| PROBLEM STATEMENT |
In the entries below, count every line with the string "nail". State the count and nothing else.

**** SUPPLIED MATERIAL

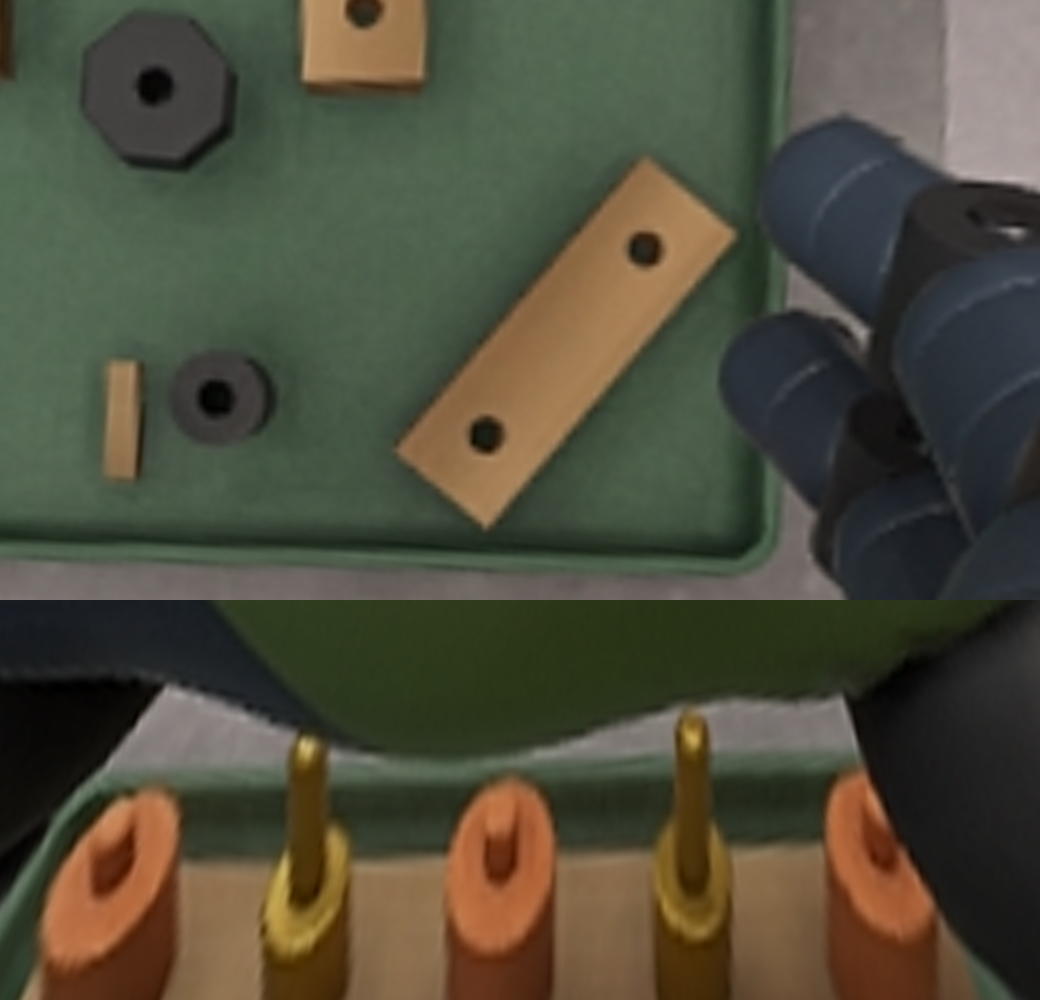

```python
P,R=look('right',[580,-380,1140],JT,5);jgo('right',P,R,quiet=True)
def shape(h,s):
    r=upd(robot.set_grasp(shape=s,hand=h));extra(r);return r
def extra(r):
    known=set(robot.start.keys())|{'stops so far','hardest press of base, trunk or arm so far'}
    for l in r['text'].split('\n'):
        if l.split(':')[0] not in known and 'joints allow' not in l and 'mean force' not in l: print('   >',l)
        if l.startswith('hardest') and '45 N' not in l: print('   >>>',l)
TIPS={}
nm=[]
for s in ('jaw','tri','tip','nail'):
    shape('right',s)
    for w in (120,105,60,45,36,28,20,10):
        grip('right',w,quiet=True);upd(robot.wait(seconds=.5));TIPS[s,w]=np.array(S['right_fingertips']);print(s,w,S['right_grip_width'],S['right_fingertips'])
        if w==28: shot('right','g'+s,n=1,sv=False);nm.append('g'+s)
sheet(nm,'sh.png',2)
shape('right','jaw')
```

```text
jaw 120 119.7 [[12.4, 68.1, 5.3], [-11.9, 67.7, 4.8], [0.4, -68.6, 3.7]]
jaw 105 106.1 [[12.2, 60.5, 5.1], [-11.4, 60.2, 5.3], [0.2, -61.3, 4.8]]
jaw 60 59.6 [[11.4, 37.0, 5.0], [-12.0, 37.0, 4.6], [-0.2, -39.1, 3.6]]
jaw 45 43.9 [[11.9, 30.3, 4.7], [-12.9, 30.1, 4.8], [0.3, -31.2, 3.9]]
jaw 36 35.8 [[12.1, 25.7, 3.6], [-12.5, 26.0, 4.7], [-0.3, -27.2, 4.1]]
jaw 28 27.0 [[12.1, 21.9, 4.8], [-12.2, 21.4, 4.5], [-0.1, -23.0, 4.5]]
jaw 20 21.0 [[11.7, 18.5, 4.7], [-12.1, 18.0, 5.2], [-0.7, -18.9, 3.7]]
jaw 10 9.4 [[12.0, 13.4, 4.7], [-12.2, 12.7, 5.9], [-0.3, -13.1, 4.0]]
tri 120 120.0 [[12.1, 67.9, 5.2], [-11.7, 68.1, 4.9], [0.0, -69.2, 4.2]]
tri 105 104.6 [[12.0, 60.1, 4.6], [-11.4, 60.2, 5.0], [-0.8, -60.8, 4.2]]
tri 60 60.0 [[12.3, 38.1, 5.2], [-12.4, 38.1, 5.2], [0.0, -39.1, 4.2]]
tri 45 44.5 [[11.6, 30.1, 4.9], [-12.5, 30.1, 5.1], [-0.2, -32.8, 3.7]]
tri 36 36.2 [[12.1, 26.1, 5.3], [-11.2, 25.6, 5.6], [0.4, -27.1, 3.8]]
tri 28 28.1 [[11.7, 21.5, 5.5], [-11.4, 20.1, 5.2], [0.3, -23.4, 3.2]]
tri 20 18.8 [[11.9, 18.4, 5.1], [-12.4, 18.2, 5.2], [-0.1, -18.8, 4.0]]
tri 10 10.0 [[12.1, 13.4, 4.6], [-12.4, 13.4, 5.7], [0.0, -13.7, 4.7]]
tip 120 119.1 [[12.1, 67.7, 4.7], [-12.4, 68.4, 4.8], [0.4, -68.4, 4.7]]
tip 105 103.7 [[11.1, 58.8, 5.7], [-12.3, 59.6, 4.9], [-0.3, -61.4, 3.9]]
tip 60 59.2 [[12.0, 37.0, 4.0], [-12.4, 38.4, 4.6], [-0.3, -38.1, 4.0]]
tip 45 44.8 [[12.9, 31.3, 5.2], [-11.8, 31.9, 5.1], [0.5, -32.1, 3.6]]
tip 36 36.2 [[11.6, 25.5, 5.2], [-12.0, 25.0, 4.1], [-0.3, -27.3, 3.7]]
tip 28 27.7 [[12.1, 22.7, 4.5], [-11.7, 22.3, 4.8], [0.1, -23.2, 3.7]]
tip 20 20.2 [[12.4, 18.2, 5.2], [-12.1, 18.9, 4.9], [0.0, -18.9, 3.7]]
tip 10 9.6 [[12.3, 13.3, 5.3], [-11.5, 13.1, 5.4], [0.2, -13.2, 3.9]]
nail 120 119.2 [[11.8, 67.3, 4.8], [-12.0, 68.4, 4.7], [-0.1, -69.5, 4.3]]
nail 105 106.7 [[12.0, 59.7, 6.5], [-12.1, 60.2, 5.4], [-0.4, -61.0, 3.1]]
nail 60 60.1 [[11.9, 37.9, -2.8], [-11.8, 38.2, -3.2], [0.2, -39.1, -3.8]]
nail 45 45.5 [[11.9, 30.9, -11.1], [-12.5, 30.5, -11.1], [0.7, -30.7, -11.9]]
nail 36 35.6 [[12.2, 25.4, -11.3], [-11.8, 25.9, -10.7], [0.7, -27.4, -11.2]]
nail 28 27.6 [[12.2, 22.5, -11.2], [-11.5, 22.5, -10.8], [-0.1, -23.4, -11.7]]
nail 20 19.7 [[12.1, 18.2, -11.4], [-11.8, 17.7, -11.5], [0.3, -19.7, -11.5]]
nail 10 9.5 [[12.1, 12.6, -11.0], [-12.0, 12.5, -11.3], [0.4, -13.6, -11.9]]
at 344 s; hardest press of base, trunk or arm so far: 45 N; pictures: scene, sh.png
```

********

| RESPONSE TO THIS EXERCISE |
9